Earnings season can turn fast. One strong report can push a stock from ignored to in demand overnight. That’s true when investors already know the business has a durable edge, but still want proof that growth can hold up. Stantec (TSX:STN), Kinaxis (TSX:KXS), and TFI International (TSX:TFII) each fit that setup. And each has something earnings season loves: a clear story, recent momentum, and a reason for investors to look again.

STN

Infrastructure spending has not gone away. Governments, utilities, cities, and private companies still need engineering work tied to water, transportation, buildings, energy, and environmental services. Stantec sits right in the middle of that demand. It doesn’t need a consumer trend to work, but projects, funding, and execution.

The latest results gave investors plenty to like. In the first quarter of 2026, Stantec reported net revenue of $1.7 billion, up 9.1% from last year. Adjusted earnings per share (EPS) rose 14.7% to $1.33, while backlog climbed to a record $9 billion. That backlog is the real eye-catcher. It gives the company visibility and supports the case that growth can continue even if the economy slows.

Stantec also reaffirmed its outlook for mid-to-high single-digit organic growth in 2026. That kind of steady guidance can reward companies that confirm strength instead of walking expectations lower. The risk is valuation. The stock doesn’t look forgotten trading at 24.5 times earnings, and engineering projects can face delays if funding slows. Still, a record backlog gives Stantec a strong chance to keep drawing attention.

KXS

Kinaxis stock brings a different kind of earnings-season appeal. It gives investors exposure to software, supply chains, and artificial intelligence without leaning on a vague artificial intelligence (AI) story. The Ottawa company sells supply-chain planning software to large global customers. When companies worry about delays, tariffs, inventory swings, or demand shocks, Kinaxis stock helps them plan faster.

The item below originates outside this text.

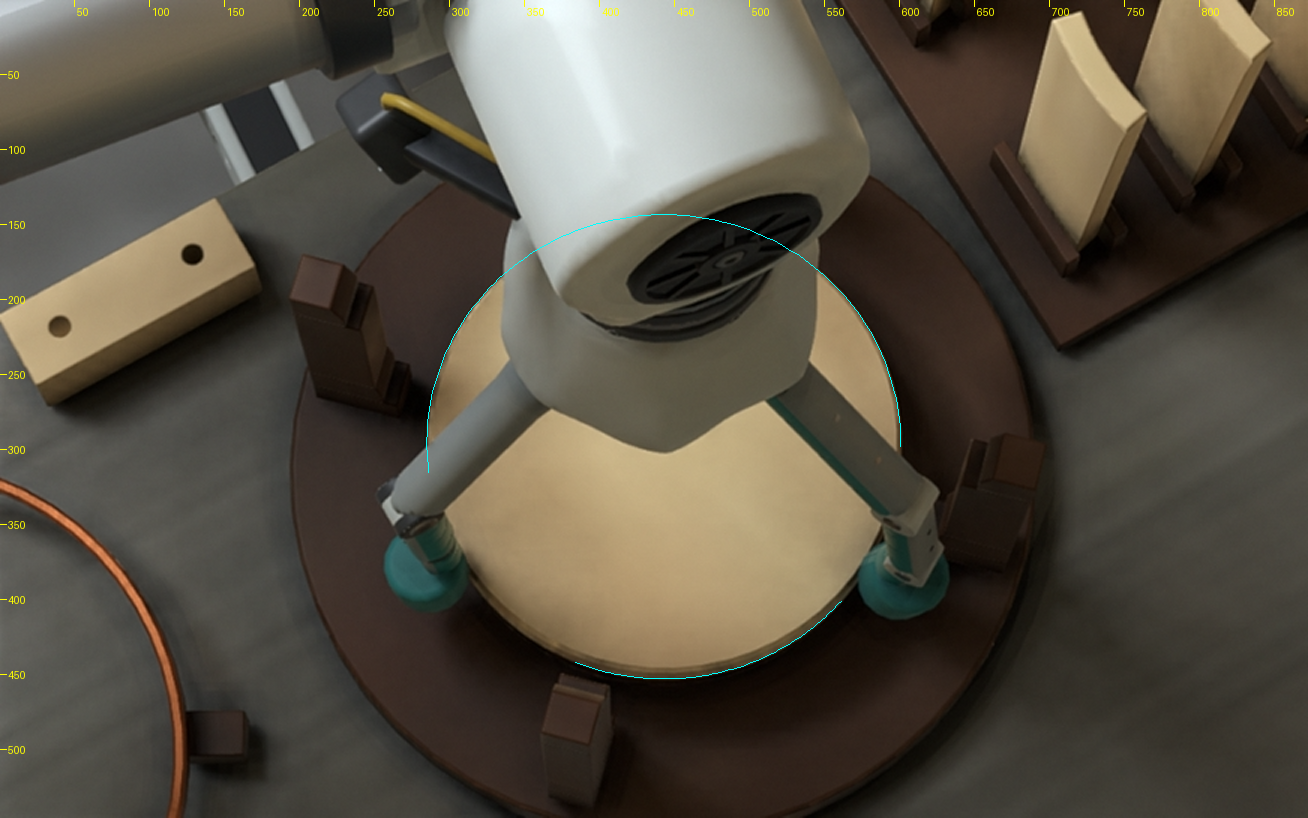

That story looks timely now. Kinaxis stock reported record first-quarter 2026 results, with total revenue up 25% to US$165.6 million.
Software as a Service (SaaS) revenue rose 21% to US$102.9 million, while adjusted earnings before interest, taxes, depreciation and amortization (EBITDA) jumped 62% to US$53.6 million. The company also reported a 32% adjusted EBITDA margin, up from 25% a year earlier. That combination of growth and margin expansion can create the kind of “pop” investors hunt for in earnings season.

Kinaxis stock also has a cleaner recurring-revenue story than many Canadian tech names. Annual recurring revenue (ARR) grew 20% year over year to US$447 million, and management kept full-year revenue guidance of US$620 million to US$635 million. However, Kinaxis stock trades at a growth-stock valuation at about 36 times earnings, so any slowdown in SaaS growth or customer wins could hurt. But if results keep showing operating leverage, investors may still be willing to pay up.

TFII

TFI International may be the most cyclical name here, which makes it the most interesting. The trucking and logistics giant has not enjoyed a perfect freight backdrop. Weak demand hurt volumes in the first quarter, and total revenue came in at US$2 billion, slightly below last year. Adjusted diluted EPS fell to US$0.69 from US$0.76.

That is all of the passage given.